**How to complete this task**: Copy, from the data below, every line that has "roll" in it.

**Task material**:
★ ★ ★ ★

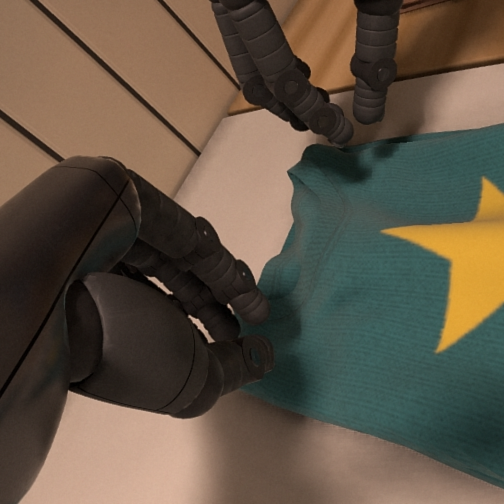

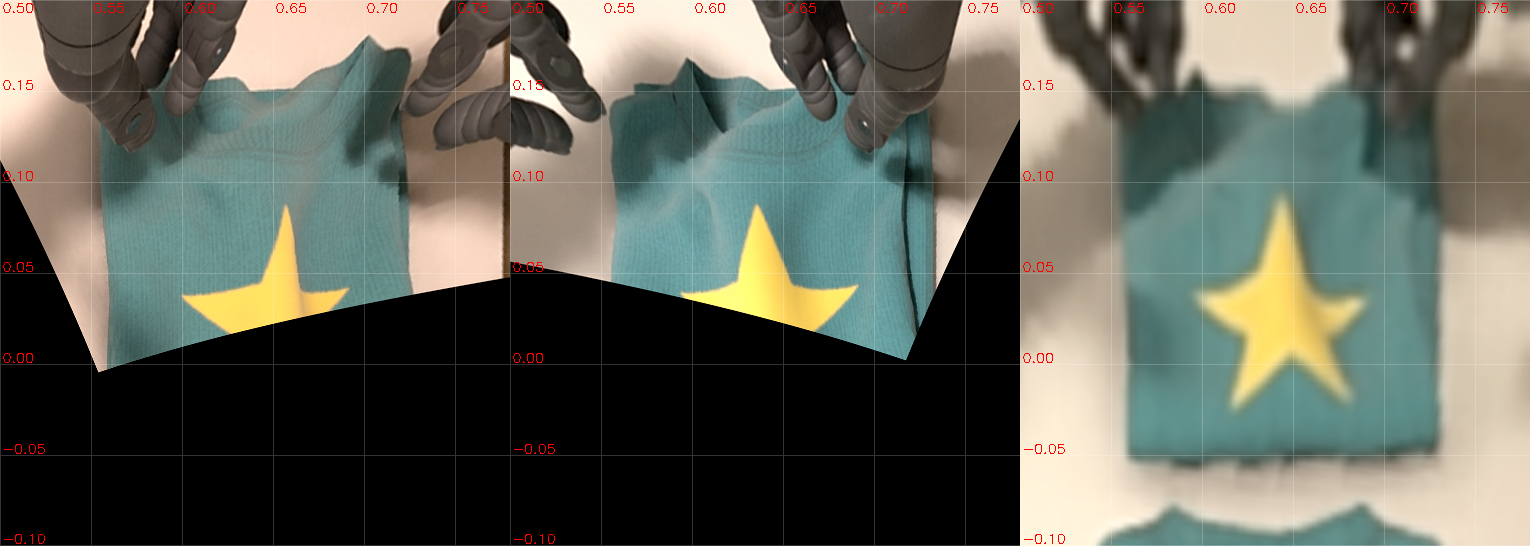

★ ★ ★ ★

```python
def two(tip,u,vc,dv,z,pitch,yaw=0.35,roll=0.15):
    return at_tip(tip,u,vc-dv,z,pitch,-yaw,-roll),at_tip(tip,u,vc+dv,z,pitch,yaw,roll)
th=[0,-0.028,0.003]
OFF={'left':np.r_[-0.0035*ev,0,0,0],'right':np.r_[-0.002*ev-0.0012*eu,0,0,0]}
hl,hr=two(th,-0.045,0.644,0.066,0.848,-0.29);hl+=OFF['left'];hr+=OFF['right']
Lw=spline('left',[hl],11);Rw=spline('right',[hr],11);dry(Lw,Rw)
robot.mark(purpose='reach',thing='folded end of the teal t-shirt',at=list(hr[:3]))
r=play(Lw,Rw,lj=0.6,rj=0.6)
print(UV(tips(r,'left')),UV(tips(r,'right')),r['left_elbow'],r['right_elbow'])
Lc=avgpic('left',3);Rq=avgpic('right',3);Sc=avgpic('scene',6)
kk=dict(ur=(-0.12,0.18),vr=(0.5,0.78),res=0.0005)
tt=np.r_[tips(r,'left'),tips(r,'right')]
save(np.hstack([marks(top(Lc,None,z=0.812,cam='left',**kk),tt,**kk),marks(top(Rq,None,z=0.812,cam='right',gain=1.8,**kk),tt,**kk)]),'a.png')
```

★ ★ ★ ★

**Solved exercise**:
def two(tip,u,vc,dv,z,pitch,yaw=0.35,roll=0.15):
    return at_tip(tip,u,vc-dv,z,pitch,-yaw,-roll),at_tip(tip,u,vc+dv,z,pitch,yaw,roll)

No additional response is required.